Carroll, who acknowledged he had consumed alcohol before the game but said he was not intoxicated, said another usher told him there is a standing policy of confiscating the ticket books of students who have marshmallows. Carroll said he had never previously heard of this policy.
Gagnon dismissed the idea that students are unaware of the rules.
“Show me a student who think it’s OK to carry marshmallows into the Stadium and I will ask them why they strapped the bag of marshmallows onto their thighs,” Gagnon said.
Gagnon said, however, that he believed the students might not have realized they would be ejected if found with a large quantity of marshmallows.
During halftime Saturday, a group of three Notre Dame Security Police officers stood at the entrance of Section 29, looking for seniors throwing marshmallows. When they ejected several students from Section 30, the student crowd booed and threw marshmallows at the officers.
Gagnon said that stadium personnel are only targeting the “ring leaders” – students who have a large quantity of marshmallows – and that no student has been ejected just for throwing one marshmallow. He said that confiscated ticket books would be returned to students after they met with officials in ResLife, but Gagnon said those officials have not told him “squat about punishment for ejected students.”
Gagnon said that throwing objects during half time is also offensive to the band.

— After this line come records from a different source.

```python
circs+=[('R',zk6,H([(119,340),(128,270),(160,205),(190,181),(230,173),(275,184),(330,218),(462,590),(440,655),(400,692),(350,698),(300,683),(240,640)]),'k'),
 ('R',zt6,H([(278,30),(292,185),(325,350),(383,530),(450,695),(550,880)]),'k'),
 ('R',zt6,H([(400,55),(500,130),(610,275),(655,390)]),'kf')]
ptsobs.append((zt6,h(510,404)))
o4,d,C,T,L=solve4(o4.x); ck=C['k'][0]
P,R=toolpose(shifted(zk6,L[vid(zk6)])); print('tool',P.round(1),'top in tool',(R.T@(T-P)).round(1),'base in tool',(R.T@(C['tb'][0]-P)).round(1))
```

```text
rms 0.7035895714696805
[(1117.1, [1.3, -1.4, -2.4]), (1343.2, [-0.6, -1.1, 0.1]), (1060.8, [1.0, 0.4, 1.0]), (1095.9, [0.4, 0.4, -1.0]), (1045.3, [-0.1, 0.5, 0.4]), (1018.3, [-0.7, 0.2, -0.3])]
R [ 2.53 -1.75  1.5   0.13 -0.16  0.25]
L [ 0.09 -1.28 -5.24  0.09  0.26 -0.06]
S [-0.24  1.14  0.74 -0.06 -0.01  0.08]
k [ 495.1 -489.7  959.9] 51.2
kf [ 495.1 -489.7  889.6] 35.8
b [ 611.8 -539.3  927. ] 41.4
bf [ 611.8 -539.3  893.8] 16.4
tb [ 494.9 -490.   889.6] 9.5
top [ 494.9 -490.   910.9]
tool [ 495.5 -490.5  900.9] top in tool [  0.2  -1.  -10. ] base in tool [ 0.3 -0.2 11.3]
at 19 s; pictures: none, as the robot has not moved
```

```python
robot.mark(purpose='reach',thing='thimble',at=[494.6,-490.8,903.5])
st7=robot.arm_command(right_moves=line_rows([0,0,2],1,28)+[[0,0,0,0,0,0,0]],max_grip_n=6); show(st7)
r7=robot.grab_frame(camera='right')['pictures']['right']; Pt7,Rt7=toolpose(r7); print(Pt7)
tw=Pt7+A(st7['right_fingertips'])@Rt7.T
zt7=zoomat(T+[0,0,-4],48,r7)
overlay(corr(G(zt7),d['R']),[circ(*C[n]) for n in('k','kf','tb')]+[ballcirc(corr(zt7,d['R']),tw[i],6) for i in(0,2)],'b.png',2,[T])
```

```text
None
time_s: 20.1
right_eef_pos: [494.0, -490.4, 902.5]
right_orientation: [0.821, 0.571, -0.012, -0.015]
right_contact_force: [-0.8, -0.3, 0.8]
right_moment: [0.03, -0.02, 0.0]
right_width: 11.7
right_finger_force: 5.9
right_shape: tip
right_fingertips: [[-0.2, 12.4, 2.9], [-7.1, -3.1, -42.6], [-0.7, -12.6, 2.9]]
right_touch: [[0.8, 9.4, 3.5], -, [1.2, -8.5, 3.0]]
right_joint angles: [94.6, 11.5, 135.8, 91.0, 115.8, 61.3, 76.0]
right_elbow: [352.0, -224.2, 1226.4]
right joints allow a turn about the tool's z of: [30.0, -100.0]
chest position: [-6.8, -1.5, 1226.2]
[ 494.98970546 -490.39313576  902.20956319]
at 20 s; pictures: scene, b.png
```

“It is a major insult to the band. They turn to salute the sidelines and the seniors, the leaders of the student body, aren’t listening to the band. They are insulting the band,” Gagnon said.
Gagnon said he might support a different prank if it did not have the potential to injure others. He said a marshmallow fight would be more appropriate outside of the Stadium.
“If students want to have a marshmallow fight on the quad, I’ll sign a petition to endorse it, but what a lot of people see as a tradition now, it causes harm,” Gagnon said.